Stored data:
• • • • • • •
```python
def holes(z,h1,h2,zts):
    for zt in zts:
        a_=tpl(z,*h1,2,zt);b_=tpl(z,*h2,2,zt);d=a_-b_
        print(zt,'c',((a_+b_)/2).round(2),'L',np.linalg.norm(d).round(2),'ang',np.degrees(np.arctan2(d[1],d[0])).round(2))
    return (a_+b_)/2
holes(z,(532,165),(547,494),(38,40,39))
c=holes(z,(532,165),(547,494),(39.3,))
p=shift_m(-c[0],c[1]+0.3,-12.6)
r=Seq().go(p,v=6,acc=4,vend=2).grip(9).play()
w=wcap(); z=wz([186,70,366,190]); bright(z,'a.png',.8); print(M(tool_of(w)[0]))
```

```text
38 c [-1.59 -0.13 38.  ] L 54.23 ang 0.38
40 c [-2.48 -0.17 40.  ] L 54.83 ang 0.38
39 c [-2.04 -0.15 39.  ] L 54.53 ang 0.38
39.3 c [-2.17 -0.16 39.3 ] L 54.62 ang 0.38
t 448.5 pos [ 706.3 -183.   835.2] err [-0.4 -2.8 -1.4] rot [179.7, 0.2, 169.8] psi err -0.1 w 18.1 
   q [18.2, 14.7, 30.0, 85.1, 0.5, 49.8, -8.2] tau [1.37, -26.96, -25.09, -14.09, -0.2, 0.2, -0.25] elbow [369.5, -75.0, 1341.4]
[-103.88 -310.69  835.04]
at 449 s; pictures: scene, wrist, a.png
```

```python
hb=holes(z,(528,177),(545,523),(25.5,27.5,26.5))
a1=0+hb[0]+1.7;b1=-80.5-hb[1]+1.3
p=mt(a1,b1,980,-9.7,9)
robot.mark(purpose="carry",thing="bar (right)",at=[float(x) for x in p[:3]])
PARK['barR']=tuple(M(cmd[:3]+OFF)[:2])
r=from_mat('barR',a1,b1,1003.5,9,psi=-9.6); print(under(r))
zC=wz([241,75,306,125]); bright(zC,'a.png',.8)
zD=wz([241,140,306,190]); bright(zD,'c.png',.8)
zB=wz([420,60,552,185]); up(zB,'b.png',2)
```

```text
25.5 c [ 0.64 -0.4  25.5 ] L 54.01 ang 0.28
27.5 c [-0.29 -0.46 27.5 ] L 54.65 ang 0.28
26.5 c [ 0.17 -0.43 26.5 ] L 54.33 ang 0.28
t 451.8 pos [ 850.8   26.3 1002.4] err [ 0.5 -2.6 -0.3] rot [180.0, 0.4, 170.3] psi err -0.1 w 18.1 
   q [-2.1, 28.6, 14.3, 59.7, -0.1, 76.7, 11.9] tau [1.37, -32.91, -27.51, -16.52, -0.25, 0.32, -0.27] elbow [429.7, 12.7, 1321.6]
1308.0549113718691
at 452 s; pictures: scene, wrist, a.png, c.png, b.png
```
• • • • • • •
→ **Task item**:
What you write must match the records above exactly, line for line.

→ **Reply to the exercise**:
```python
def holes(z,h1,h2,zts):
    for zt in zts:
        a_=tpl(z,*h1,2,zt);b_=tpl(z,*h2,2,zt);d=a_-b_
        print(zt,'c',((a_+b_)/2).round(2),'L',np.linalg.norm(d).round(2),'ang',np.degrees(np.arctan2(d[1],d[0])).round(2))
    return (a_+b_)/2
holes(z,(532,165),(547,494),(38,40,39))
c=holes(z,(532,165),(547,494),(39.3,))
p=shift_m(-c[0],c[1]+0.3,-12.6)
r=Seq().go(p,v=6,acc=4,vend=2).grip(9).play()
w=wcap(); z=wz([186,70,366,190]); bright(z,'a.png',.8); print(M(tool_of(w)[0]))
```

```text
38 c [-1.59 -0.13 38.  ] L 54.23 ang 0.38
40 c [-2.48 -0.17 40.  ] L 54.83 ang 0.38
39 c [-2.04 -0.15 39.  ] L 54.53 ang 0.38
39.3 c [-2.17 -0.16 39.3 ] L 54.62 ang 0.38
t 448.5 pos [ 706.3 -183.   835.2] err [-0.4 -2.8 -1.4] rot [179.7, 0.2, 169.8] psi err -0.1 w 18.1 
   q [18.2, 14.7, 30.0, 85.1, 0.5, 49.8, -8.2] tau [1.37, -26.96, -25.09, -14.09, -0.2, 0.2, -0.25] elbow [369.5, -75.0, 1341.4]
[-103.88 -310.69  835.04]
at 449 s; pictures: scene, wrist, a.png
```

```python
hb=holes(z,(528,177),(545,523),(25.5,27.5,26.5))
a1=0+hb[0]+1.7;b1=-80.5-hb[1]+1.3
p=mt(a1,b1,980,-9.7,9)
robot.mark(purpose="carry",thing="bar (right)",at=[float(x) for x in p[:3]])
PARK['barR']=tuple(M(cmd[:3]+OFF)[:2])
r=from_mat('barR',a1,b1,1003.5,9,psi=-9.6); print(under(r))
zC=wz([241,75,306,125]); bright(zC,'a.png',.8)
zD=wz([241,140,306,190]); bright(zD,'c.png',.8)
zB=wz([420,60,552,185]); up(zB,'b.png',2)
```

```text
25.5 c [ 0.64 -0.4  25.5 ] L 54.01 ang 0.28
27.5 c [-0.29 -0.46 27.5 ] L 54.65 ang 0.28
26.5 c [ 0.17 -0.43 26.5 ] L 54.33 ang 0.28
t 451.8 pos [ 850.8   26.3 1002.4] err [ 0.5 -2.6 -0.3] rot [180.0, 0.4, 170.3] psi err -0.1 w 18.1 
   q [-2.1, 28.6, 14.3, 59.7, -0.1, 76.7, 11.9] tau [1.37, -32.91, -27.51, -16.52, -0.25, 0.32, -0.27] elbow [429.7, 12.7, 1321.6]
1308.0549113718691
at 452 s; pictures: scene, wrist, a.png, c.png, b.png
```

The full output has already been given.